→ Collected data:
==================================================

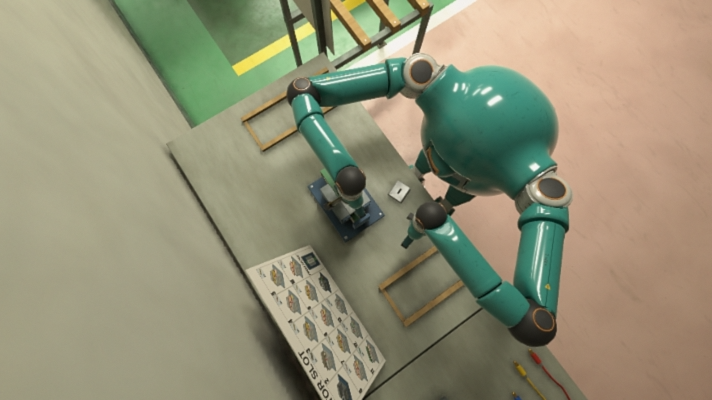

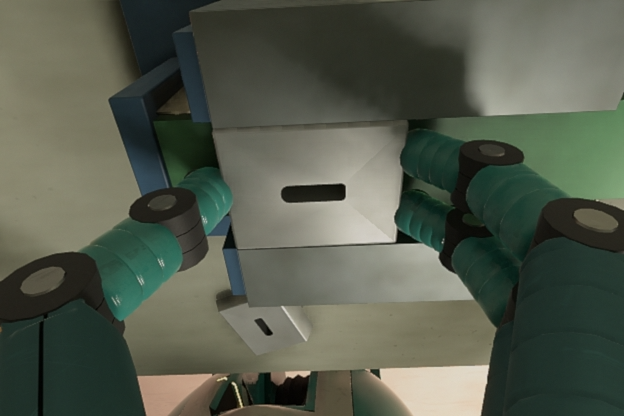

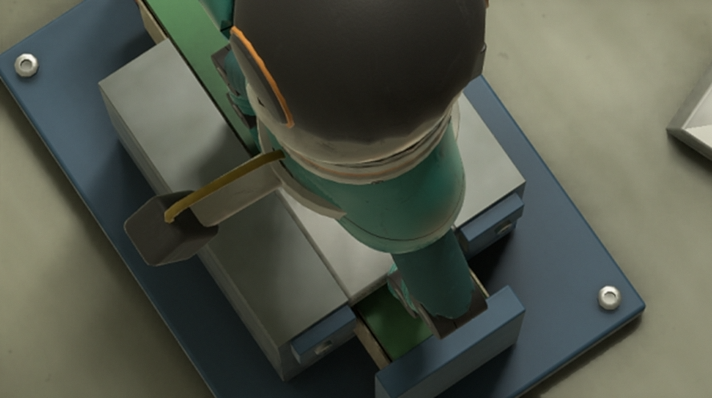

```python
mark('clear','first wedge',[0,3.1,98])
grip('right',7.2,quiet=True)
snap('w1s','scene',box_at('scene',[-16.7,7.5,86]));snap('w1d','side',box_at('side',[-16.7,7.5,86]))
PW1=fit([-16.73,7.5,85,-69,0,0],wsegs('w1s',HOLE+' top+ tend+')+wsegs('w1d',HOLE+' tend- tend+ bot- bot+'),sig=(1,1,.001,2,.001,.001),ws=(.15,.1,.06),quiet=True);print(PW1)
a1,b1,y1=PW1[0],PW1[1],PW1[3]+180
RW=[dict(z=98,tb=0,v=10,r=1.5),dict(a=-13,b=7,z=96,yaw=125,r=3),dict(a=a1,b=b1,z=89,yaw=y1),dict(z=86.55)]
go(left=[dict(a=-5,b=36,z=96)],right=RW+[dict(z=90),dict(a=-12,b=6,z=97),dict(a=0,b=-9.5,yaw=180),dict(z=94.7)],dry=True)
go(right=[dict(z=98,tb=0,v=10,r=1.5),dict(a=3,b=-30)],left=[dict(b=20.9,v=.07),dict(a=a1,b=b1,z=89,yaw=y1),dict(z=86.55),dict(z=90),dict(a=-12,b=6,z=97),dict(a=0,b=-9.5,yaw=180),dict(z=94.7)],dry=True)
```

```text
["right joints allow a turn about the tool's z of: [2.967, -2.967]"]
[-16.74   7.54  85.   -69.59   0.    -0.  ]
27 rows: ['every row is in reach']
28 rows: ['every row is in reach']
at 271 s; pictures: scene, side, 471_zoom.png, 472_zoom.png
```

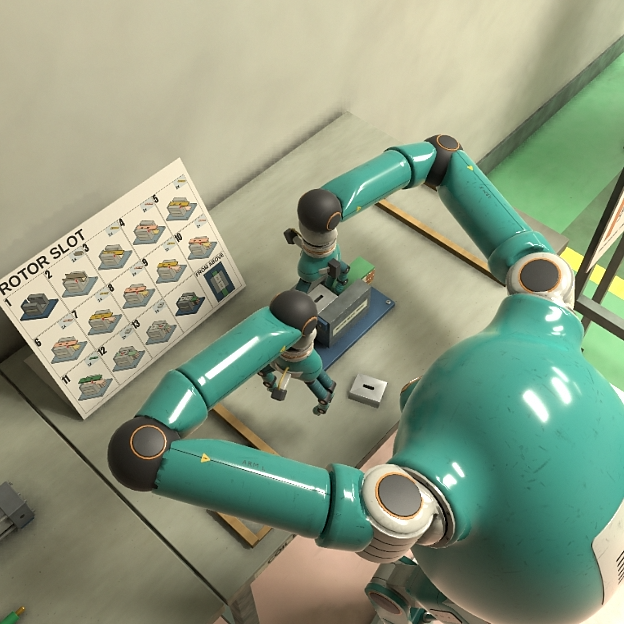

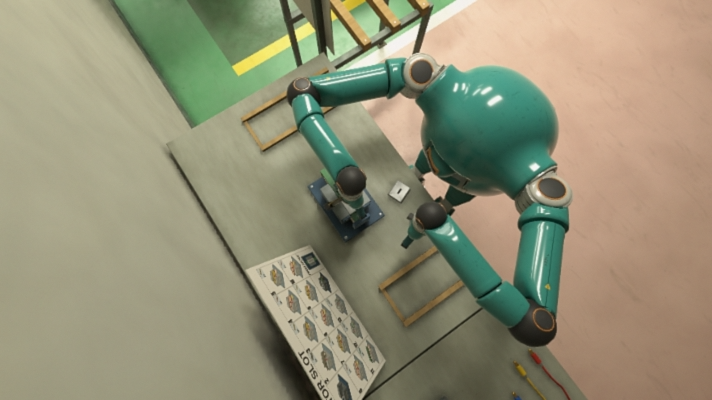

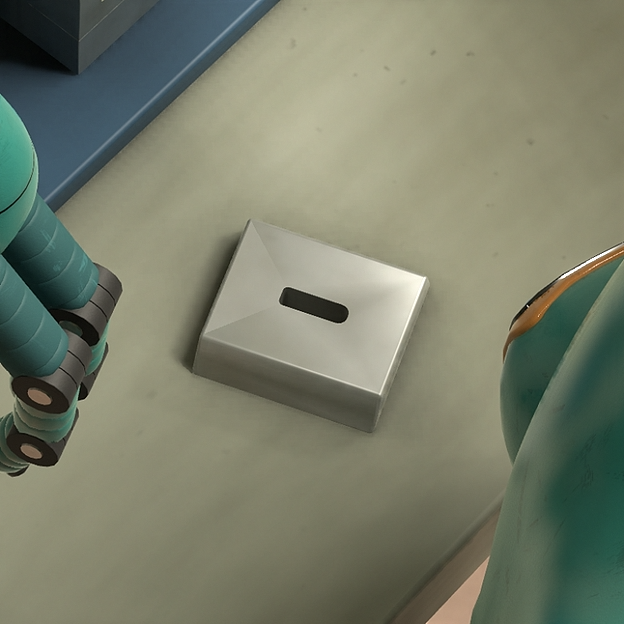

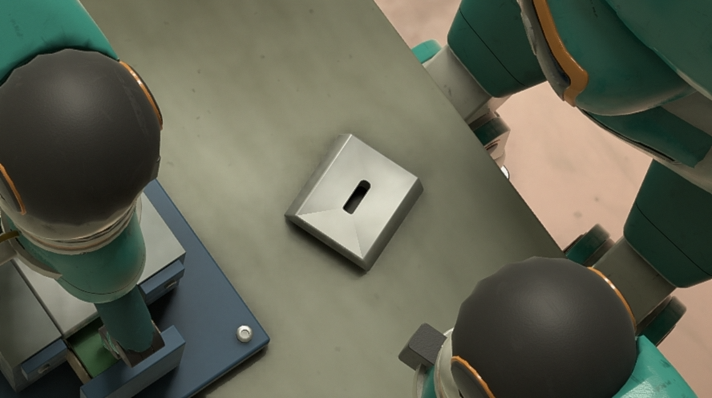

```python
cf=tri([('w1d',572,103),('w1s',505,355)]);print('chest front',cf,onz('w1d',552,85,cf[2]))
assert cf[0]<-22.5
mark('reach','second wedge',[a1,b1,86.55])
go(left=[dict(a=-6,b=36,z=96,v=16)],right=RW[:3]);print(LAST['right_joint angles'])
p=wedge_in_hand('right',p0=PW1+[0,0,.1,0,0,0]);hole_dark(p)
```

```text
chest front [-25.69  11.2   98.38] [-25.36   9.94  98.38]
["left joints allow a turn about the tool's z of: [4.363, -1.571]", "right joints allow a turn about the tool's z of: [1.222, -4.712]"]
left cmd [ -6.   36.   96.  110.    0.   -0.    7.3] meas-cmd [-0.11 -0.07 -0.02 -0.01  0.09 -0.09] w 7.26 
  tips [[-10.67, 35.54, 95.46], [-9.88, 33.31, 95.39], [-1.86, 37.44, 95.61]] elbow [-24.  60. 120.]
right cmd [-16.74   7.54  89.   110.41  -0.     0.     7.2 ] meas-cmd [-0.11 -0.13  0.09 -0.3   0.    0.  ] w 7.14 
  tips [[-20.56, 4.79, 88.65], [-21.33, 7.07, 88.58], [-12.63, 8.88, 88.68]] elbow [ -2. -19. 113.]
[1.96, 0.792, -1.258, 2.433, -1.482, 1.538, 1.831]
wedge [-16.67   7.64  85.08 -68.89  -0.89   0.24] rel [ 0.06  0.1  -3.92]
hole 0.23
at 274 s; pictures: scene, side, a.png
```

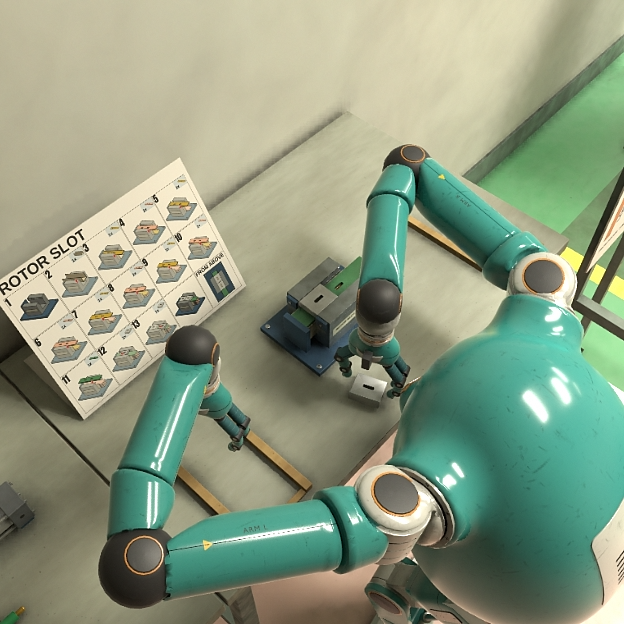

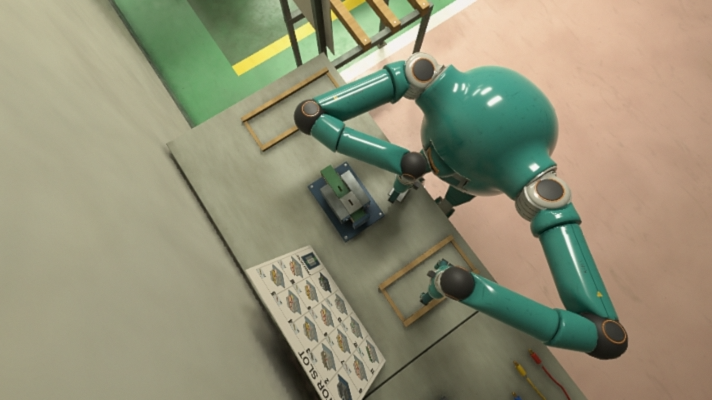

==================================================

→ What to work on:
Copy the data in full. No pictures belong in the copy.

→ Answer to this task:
```python
mark('clear','first wedge',[0,3.1,98])
grip('right',7.2,quiet=True)
snap('w1s','scene',box_at('scene',[-16.7,7.5,86]));snap('w1d','side',box_at('side',[-16.7,7.5,86]))
PW1=fit([-16.73,7.5,85,-69,0,0],wsegs('w1s',HOLE+' top+ tend+')+wsegs('w1d',HOLE+' tend- tend+ bot- bot+'),sig=(1,1,.001,2,.001,.001),ws=(.15,.1,.06),quiet=True);print(PW1)
a1,b1,y1=PW1[0],PW1[1],PW1[3]+180
RW=[dict(z=98,tb=0,v=10,r=1.5),dict(a=-13,b=7,z=96,yaw=125,r=3),dict(a=a1,b=b1,z=89,yaw=y1),dict(z=86.55)]
go(left=[dict(a=-5,b=36,z=96)],right=RW+[dict(z=90),dict(a=-12,b=6,z=97),dict(a=0,b=-9.5,yaw=180),dict(z=94.7)],dry=True)
go(right=[dict(z=98,tb=0,v=10,r=1.5),dict(a=3,b=-30)],left=[dict(b=20.9,v=.07),dict(a=a1,b=b1,z=89,yaw=y1),dict(z=86.55),dict(z=90),dict(a=-12,b=6,z=97),dict(a=0,b=-9.5,yaw=180),dict(z=94.7)],dry=True)
```

```text
["right joints allow a turn about the tool's z of: [2.967, -2.967]"]
[-16.74   7.54  85.   -69.59   0.    -0.  ]
27 rows: ['every row is in reach']
28 rows: ['every row is in reach']
at 271 s; pictures: scene, side, 471_zoom.png, 472_zoom.png
```





```python
cf=tri([('w1d',572,103),('w1s',505,355)]);print('chest front',cf,onz('w1d',552,85,cf[2]))
assert cf[0]<-22.5
mark('reach','second wedge',[a1,b1,86.55])
go(left=[dict(a=-6,b=36,z=96,v=16)],right=RW[:3]);print(LAST['right_joint angles'])
p=wedge_in_hand('right',p0=PW1+[0,0,.1,0,0,0]);hole_dark(p)
```

```text
chest front [-25.69  11.2   98.38] [-25.36   9.94  98.38]
["left joints allow a turn about the tool's z of: [4.363, -1.571]", "right joints allow a turn about the tool's z of: [1.222, -4.712]"]
left cmd [ -6.   36.   96.  110.    0.   -0.    7.3] meas-cmd [-0.11 -0.07 -0.02 -0.01  0.09 -0.09] w 7.26 
  tips [[-10.67, 35.54, 95.46], [-9.88, 33.31, 95.39], [-1.86, 37.44, 95.61]] elbow [-24.  60. 120.]
right cmd [-16.74   7.54  89.   110.41  -0.     0.     7.2 ] meas-cmd [-0.11 -0.13  0.09 -0.3   0.    0.  ] w 7.14 
  tips [[-20.56, 4.79, 88.65], [-21.33, 7.07, 88.58], [-12.63, 8.88, 88.68]] elbow [ -2. -19. 113.]
[1.96, 0.792, -1.258, 2.433, -1.482, 1.538, 1.831]
wedge [-16.67   7.64  85.08 -68.89  -0.89   0.24] rel [ 0.06  0.1  -3.92]
hole 0.23
at 274 s; pictures: scene, side, a.png
```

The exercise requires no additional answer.